McCain leaps then hesitates then leaps then hesitates
I’ll admit it, I’m a John McCain fan. Well maybe I should rephrase that; I used to be a John McCain fan. In 2000 he captured my attention with his “Straight Talk Express” and willingness to speak the truth about the problems in Washington D.C. and with our country. Unfortunately for the senator from Arizona, he ran into the Bush “compassionate conservative” buzzsaw during the 2000 primary season and was decimated when the campaign trail wound through the christofacist South.
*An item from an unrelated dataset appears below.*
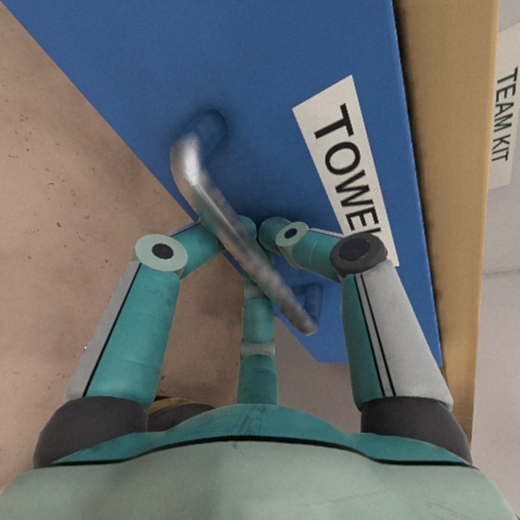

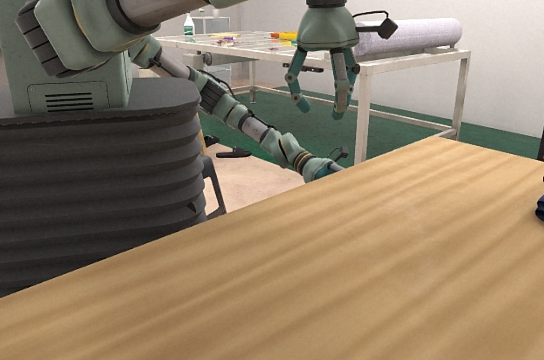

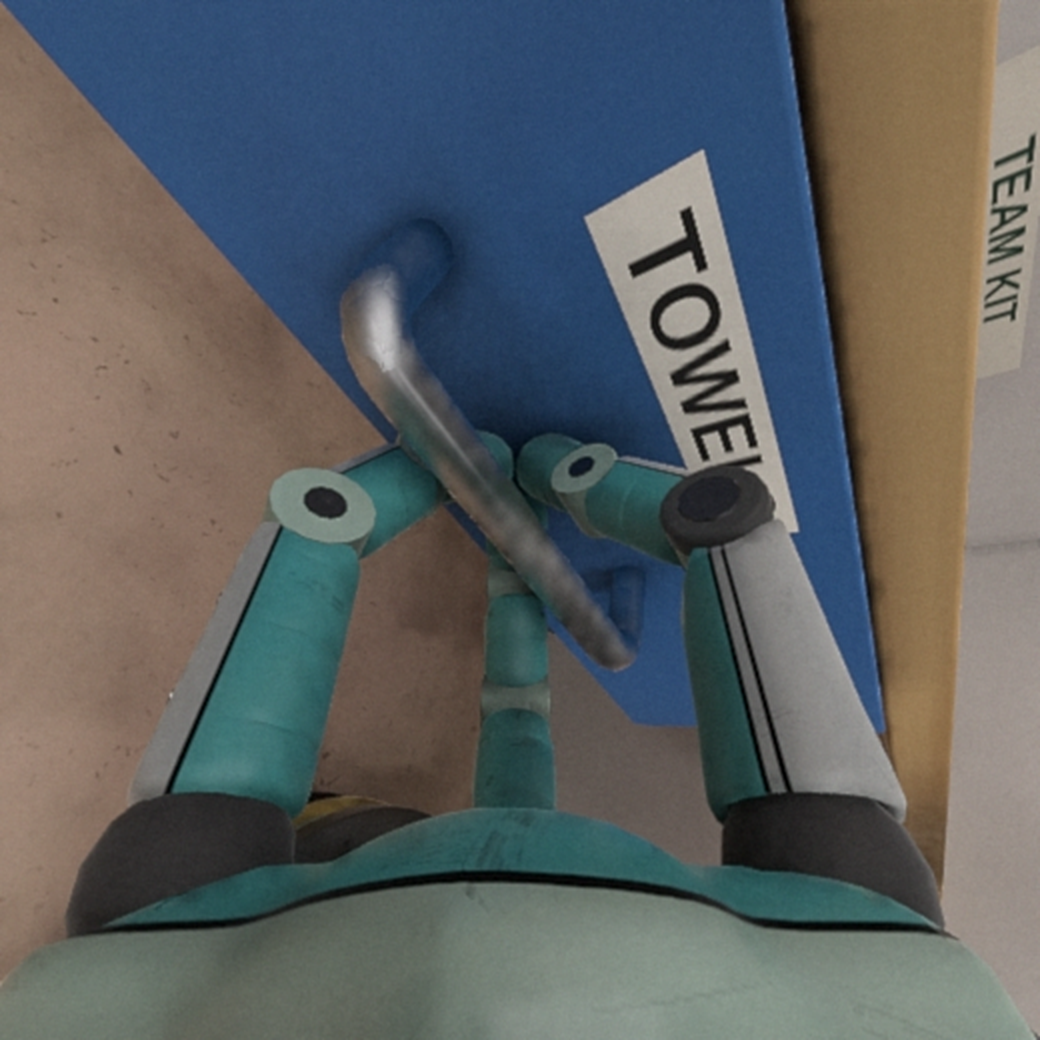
Jerry Falwell said nasty things about the senator and that was just about the best endorsement I would ever need.
He drank the Bush Kool-Aid in 2004 and sat back as party leaders tasked him to help the President get re-elected - and by doing so set himself up as the heir apparent for 2008. McCain followed their advice, spurned his friend (and fellow Vietnam veteran) John Kerry and touted the Bush doctrine in the Middle East. I had no difficulty in 2004 agreeing with McCain’s approach. His endorsement of Bush in the race against Kerry was important, but not overly enthusiastic. He made a few appearances with the President where it was necessary, but he in no way carried Bush’s proxy. He was still a sovereign voice and wisely using his clout in exchange for future consideration.
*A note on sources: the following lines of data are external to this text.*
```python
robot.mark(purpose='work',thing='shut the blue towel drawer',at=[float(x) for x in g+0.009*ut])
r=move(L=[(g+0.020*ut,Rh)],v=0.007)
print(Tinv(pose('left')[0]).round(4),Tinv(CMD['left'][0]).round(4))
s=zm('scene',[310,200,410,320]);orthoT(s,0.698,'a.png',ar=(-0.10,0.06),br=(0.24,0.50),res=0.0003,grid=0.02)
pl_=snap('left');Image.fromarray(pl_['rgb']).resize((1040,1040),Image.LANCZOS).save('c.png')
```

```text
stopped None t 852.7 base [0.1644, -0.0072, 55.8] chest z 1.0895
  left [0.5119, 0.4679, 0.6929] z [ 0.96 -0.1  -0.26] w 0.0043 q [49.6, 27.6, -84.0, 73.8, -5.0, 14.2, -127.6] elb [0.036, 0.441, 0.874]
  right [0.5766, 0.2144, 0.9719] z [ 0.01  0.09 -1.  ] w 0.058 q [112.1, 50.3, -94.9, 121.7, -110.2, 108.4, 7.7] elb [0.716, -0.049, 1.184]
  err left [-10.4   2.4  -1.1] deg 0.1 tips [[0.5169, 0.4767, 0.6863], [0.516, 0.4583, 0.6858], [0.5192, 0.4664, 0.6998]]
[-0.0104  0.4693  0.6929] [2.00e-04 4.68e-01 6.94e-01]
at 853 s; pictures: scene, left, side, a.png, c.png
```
His work in the Senate has remained some of the least self-serving and most statesmanlike. Campaign finance reform, strong opposition to torture, organizing the middle of the road Gang of 14 compromise - did not endear him with Republican conservatives; and on the other side of the aisle, his steadfast support for winning the war in Iraq has alienated many Democrats who once considered him worthy enough to cross party lines and cast a McCain vote. All of these actions demonstrated his independence and I marveled at his conviction of conscience to stand his ground.
But something has happened to John McCain.
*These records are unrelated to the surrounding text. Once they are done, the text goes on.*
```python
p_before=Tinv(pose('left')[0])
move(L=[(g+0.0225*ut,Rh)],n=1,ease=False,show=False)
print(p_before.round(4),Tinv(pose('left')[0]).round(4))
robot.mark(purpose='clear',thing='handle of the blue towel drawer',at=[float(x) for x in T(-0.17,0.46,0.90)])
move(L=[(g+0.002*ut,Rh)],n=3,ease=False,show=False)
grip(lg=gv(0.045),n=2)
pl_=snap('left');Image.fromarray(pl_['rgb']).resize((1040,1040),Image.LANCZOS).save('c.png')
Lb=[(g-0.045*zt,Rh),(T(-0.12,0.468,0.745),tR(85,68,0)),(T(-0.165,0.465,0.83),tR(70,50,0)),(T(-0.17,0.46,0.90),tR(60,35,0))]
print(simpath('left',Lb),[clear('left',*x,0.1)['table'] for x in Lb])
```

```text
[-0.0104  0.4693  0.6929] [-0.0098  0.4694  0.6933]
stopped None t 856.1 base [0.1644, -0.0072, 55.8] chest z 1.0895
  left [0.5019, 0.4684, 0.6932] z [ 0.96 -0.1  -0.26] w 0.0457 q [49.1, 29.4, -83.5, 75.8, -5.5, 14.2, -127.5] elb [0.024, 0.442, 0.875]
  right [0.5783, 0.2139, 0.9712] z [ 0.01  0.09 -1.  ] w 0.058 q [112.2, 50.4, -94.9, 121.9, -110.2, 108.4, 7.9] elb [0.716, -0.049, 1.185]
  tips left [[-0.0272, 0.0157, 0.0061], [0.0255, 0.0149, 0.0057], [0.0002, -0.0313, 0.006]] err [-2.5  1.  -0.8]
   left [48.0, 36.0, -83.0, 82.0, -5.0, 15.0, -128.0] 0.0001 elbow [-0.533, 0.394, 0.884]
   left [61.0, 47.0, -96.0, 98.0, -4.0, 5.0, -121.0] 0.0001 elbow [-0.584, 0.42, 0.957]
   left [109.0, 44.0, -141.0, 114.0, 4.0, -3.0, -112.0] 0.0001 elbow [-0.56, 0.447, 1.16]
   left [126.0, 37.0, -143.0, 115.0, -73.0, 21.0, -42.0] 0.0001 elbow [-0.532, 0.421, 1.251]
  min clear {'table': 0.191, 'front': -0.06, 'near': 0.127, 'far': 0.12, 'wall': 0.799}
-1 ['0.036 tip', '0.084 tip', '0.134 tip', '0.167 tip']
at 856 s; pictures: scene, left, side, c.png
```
It began last year at the Southern Republican Leadership Conference when he announced to supporters for the event’s presidential straw poll, “write-in President Bush” in place of his own name. While this may have been more a political shenanigan to rescue an almost certain loss to hometown favorite Bill Frist, it marked a strange change of direction in what had always been McCain’s straight talk approach. The SRLC event was an opportunity for McCain to distance himself from the President and maintain his maverick status, but he instead chose to do the exact opposite.
Since that time, the McCain movement has been less express and more repress. He starts then stops then starts, and it seems like each new start is accompanied by a turn that takes him further to the right. He and Jerry Falwell are pals. He was a strong supporter of arch-conservative former Ohio gubernatorial candidate Ken Blackwell and now he’s leaning toward a gay marriage ban (a position he once rallied against).
I recognize that all of this new behavior is designed to move him to the right and make him more attractive to the Republican base. He must please the far right if he hopes to earn the party’s nomination, but it’s not the John McCain I thought I knew.
And I don’t think it’s the John McCain that looks back at him from the mirror in the morning. For the first time since I’ve followed his career, I don’t think John McCain is comfortable in his own skin. He’s bought the consultant’s script and it’s stifled the McCain that America loves. It’s something you often see in candidates when they get larger than life - it happened in 2000 to Al Gore and it’s what Joe Klein calls an “inconvenient truth” (not the Gore movie) of politics in his book ‘Politics Lost‘.
McCain’s leap then hesitate litany was on display last night as he “soft announced” his candidacy for president on ‘Late Night with David Letterman’. The obvious scripting of the show and the interview smelled so much of a set-up that it betrayed the disaster of the new McCain. The stop and start pattern couldn’t have been more evident, when he quickly followed his ‘announcement’ with a caveat that the ‘official’ announcement will take place in April. No honesty, no realism, just scripted fluff. Even the once glib off the cuff McCain was replaced by a forced repartee infused with campaign-trail tested one liners (all of which I and I assume many other folks have heard from him before).
I miss John McCain and if he wins the Republican nomination, maybe he should consider doing so under an assumed name.